Thursday, April 30, 2009

Last RSA thoughts ...

The attendance was way down, but RSA has always been a vendor-to-vendor show to encourage open discussions on security. This year seemed to focus on all things cloud, and aligning security with business requirements. With that, here are a few loose ends from last week …

AVG, a nifty endpoint security player, reports that 60% of infected Web sites disappear in less than 24 hours. Cisco is doing a nice job of incorporating Ironport’s reputation heuristics into its security offerings, applying the technology to IPS devices to dramatically boost performance and filter short-lived transient attacks. It looks like this bold move by Cisco could work out for their customers.

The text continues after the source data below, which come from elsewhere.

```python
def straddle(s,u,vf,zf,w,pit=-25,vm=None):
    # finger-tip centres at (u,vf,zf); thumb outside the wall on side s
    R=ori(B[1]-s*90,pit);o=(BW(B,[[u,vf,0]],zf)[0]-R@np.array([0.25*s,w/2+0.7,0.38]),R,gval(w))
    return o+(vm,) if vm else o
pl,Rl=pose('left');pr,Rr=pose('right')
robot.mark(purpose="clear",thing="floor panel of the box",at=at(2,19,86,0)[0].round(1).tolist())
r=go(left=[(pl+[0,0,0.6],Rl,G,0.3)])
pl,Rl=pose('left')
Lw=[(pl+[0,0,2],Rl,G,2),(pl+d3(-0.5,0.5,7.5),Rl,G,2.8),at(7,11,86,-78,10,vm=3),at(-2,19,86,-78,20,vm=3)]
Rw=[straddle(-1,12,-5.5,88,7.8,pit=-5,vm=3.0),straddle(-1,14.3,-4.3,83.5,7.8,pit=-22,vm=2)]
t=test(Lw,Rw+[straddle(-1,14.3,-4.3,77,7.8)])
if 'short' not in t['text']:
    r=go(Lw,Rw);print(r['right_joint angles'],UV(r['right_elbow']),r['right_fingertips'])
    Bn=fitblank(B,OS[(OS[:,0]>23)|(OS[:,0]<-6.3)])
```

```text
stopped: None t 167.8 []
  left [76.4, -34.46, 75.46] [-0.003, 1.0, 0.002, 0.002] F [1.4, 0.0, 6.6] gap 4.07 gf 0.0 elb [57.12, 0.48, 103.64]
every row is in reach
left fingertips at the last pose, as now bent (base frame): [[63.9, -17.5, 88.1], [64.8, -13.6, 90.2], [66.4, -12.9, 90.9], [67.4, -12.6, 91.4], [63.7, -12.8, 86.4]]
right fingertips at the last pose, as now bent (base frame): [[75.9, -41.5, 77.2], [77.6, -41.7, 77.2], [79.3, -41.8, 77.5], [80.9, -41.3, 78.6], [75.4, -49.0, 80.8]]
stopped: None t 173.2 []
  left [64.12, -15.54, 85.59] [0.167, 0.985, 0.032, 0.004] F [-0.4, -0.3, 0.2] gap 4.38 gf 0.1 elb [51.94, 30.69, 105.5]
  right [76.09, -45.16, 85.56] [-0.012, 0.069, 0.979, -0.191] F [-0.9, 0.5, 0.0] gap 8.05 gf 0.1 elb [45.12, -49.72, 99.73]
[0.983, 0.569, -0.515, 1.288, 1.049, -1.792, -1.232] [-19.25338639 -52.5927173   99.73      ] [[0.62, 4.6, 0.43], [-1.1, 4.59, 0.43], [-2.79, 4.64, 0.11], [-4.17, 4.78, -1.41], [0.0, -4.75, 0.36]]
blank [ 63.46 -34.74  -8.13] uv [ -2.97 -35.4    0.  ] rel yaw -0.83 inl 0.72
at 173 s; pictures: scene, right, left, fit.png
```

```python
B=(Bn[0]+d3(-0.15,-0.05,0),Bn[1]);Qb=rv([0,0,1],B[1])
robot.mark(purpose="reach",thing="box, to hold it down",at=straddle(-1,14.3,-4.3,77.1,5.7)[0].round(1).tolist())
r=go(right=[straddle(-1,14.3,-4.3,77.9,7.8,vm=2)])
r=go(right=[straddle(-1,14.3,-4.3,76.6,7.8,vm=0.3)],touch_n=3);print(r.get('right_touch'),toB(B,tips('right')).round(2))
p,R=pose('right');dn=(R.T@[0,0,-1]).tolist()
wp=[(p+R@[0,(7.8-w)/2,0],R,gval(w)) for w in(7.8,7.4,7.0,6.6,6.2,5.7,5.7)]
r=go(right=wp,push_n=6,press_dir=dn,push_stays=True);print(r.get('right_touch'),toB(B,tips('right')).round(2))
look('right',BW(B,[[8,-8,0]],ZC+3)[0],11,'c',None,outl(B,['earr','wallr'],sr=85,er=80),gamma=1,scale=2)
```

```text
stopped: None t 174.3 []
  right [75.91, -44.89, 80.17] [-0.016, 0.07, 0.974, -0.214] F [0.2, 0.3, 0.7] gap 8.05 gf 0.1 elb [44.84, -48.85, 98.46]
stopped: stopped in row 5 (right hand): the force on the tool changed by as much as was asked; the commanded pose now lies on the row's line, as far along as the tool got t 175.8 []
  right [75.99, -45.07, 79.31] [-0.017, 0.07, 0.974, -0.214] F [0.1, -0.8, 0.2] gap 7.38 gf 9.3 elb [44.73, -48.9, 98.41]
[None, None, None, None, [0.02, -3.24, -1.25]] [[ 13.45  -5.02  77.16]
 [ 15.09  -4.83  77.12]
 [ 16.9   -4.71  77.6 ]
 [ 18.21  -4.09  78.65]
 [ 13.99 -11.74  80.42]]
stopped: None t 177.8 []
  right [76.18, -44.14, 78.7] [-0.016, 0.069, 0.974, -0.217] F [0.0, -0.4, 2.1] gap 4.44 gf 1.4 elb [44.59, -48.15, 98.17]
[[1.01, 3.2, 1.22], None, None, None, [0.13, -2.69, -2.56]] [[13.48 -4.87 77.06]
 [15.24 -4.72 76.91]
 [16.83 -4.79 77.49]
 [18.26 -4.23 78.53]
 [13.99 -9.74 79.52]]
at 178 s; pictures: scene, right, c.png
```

I really liked what I heard from Citrix and TrendMicro, and even Microsoft (though it takes them an insane amount of time to ship any security product). Together with Cisco and IBM it is good to see the major infrastructure vendors with product roadmaps recognizing that coordination between host, network, and cloud is the way forward.

I have gone almost full circle on Web application firewalls. I was a huge advocate back in my Yankee Group days, but now I am less sure. WAFs all but died off because IT preferred to fix applications the right way – in the source code – rather than putting a band-aid in front of the app. WAFs are challenged penetrating deeply into the applications chain of Web servers, application servers, and data base servers to thwart SQL injection attacks. PCI threw a lifeline to the segment, but IBM will put a hurt in it with its free version. IBM can do that because scanning and fixing the source code is the Rational route.

Finally, a thanks to Greylock. I’ve been critical of VC’s not venturing new startups over the last two years. Their reception was the networking highlight of the week. There were quite a few friends I would’ve missed had it not been for Greylock’s generosity!